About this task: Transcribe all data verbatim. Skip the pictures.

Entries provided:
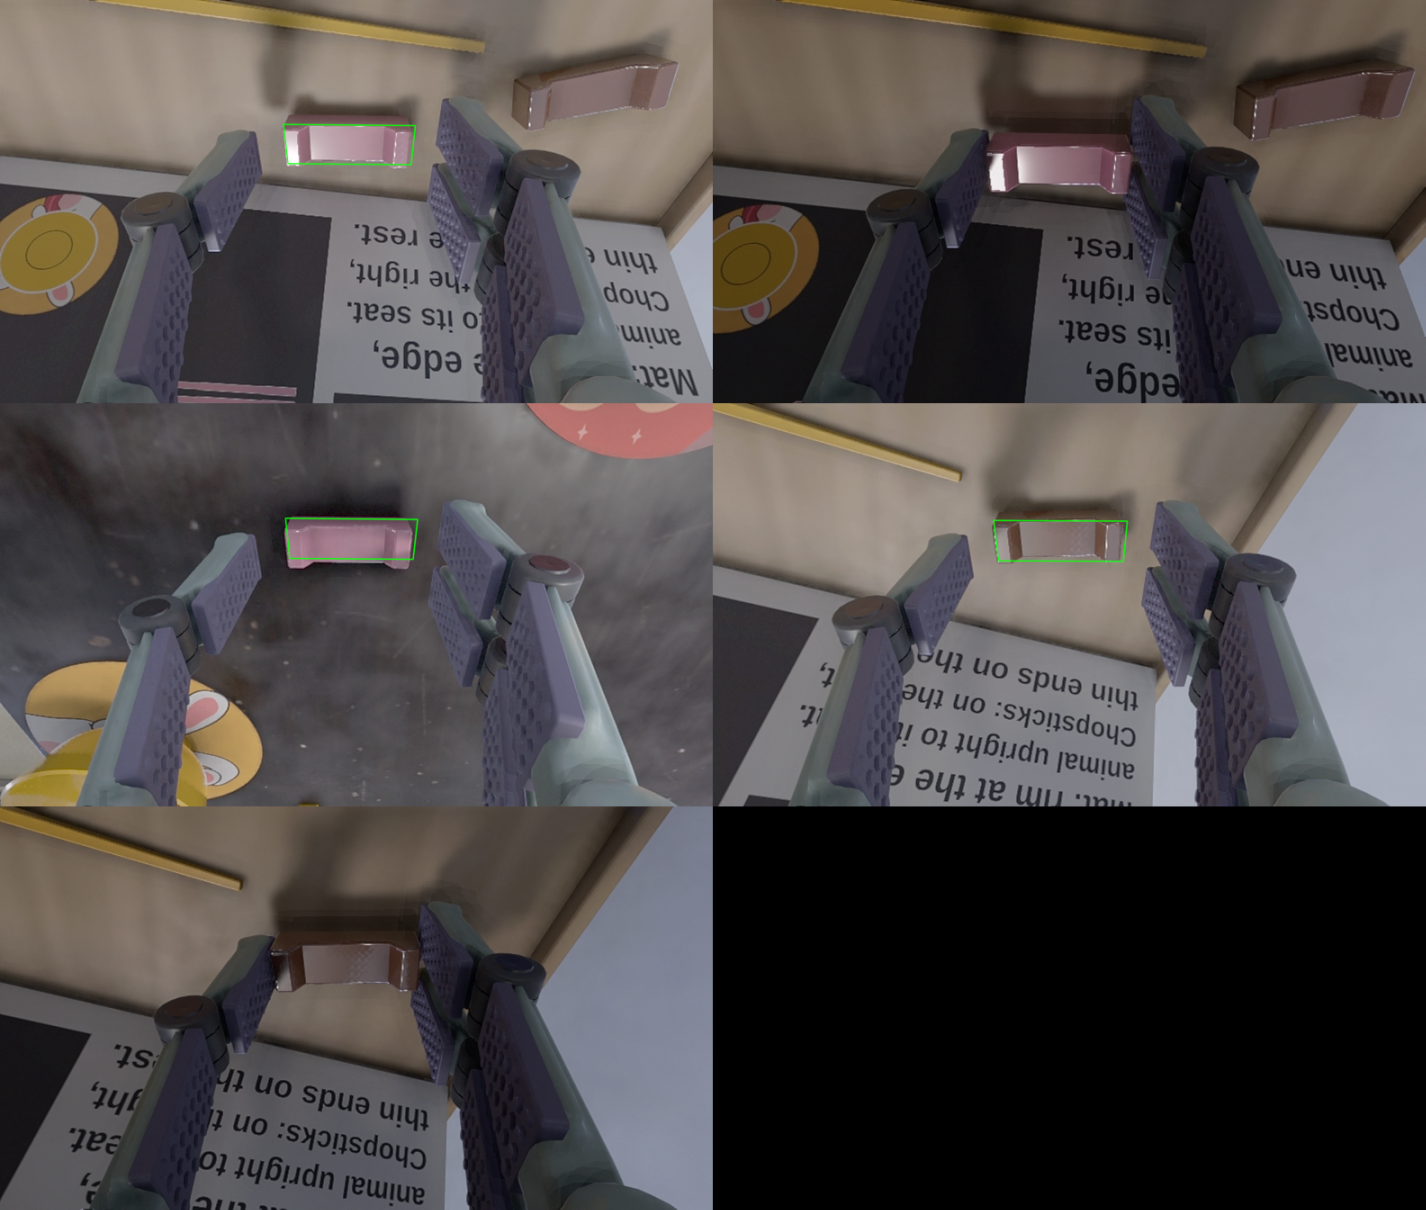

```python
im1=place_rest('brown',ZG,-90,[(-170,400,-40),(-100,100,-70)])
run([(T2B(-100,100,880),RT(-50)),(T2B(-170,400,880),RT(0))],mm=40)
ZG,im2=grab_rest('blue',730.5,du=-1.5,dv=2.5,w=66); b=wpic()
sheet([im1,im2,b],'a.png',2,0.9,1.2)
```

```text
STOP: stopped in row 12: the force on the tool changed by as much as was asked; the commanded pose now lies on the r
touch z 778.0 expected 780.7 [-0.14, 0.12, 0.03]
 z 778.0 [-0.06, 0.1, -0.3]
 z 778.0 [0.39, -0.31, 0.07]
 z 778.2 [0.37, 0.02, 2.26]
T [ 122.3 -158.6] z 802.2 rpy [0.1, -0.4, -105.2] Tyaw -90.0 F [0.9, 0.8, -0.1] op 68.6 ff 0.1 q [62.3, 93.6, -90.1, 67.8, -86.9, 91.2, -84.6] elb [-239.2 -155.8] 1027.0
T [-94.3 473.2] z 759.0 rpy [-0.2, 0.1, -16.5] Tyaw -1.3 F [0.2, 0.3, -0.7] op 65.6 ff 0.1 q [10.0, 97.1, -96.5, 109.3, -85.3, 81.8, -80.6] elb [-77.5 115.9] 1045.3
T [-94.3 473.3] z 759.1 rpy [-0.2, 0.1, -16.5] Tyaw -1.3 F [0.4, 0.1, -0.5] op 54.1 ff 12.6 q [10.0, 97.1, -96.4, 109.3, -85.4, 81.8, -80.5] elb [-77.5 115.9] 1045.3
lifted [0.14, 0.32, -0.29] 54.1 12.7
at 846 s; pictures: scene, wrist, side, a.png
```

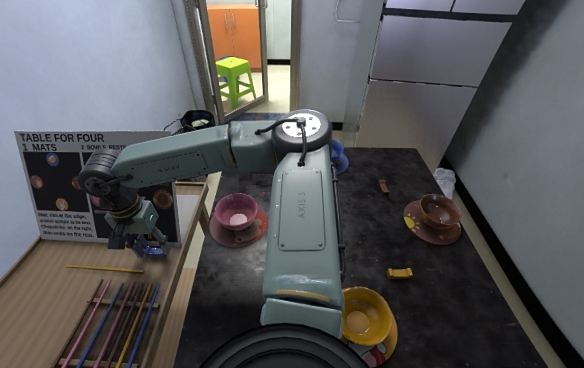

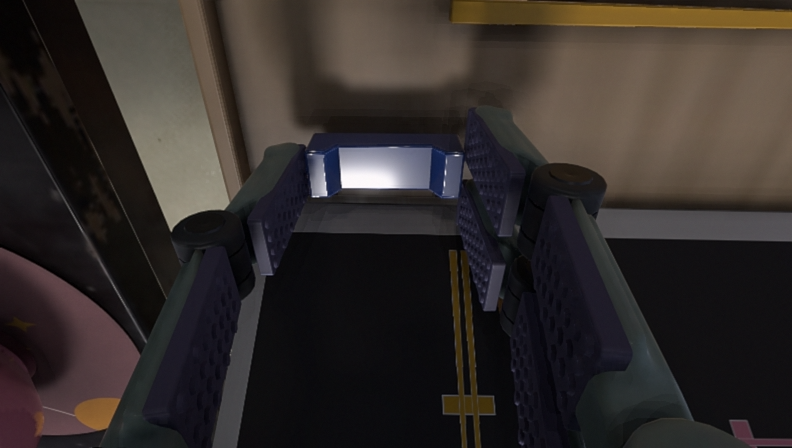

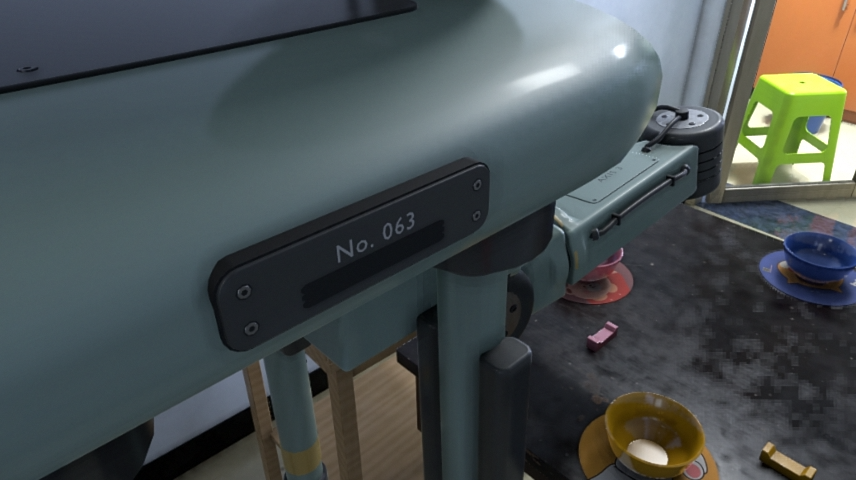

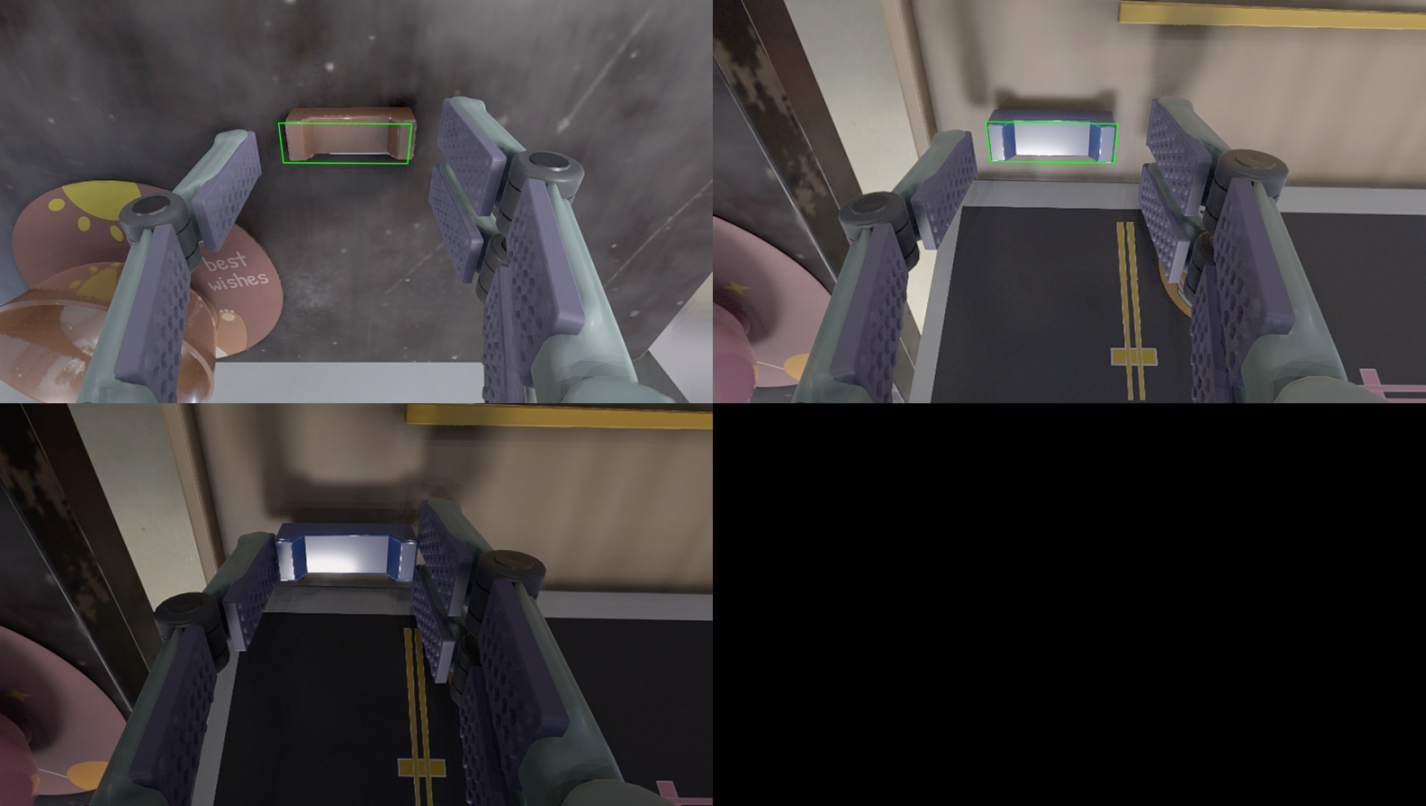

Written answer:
```python
im1=place_rest('brown',ZG,-90,[(-170,400,-40),(-100,100,-70)])
run([(T2B(-100,100,880),RT(-50)),(T2B(-170,400,880),RT(0))],mm=40)
ZG,im2=grab_rest('blue',730.5,du=-1.5,dv=2.5,w=66); b=wpic()
sheet([im1,im2,b],'a.png',2,0.9,1.2)
```

```text
STOP: stopped in row 12: the force on the tool changed by as much as was asked; the commanded pose now lies on the r
touch z 778.0 expected 780.7 [-0.14, 0.12, 0.03]
 z 778.0 [-0.06, 0.1, -0.3]
 z 778.0 [0.39, -0.31, 0.07]
 z 778.2 [0.37, 0.02, 2.26]
T [ 122.3 -158.6] z 802.2 rpy [0.1, -0.4, -105.2] Tyaw -90.0 F [0.9, 0.8, -0.1] op 68.6 ff 0.1 q [62.3, 93.6, -90.1, 67.8, -86.9, 91.2, -84.6] elb [-239.2 -155.8] 1027.0
T [-94.3 473.2] z 759.0 rpy [-0.2, 0.1, -16.5] Tyaw -1.3 F [0.2, 0.3, -0.7] op 65.6 ff 0.1 q [10.0, 97.1, -96.5, 109.3, -85.3, 81.8, -80.6] elb [-77.5 115.9] 1045.3
T [-94.3 473.3] z 759.1 rpy [-0.2, 0.1, -16.5] Tyaw -1.3 F [0.4, 0.1, -0.5] op 54.1 ff 12.6 q [10.0, 97.1, -96.4, 109.3, -85.4, 81.8, -80.5] elb [-77.5 115.9] 1045.3
lifted [0.14, 0.32, -0.29] 54.1 12.7
at 846 s; pictures: scene, wrist, side, a.png
```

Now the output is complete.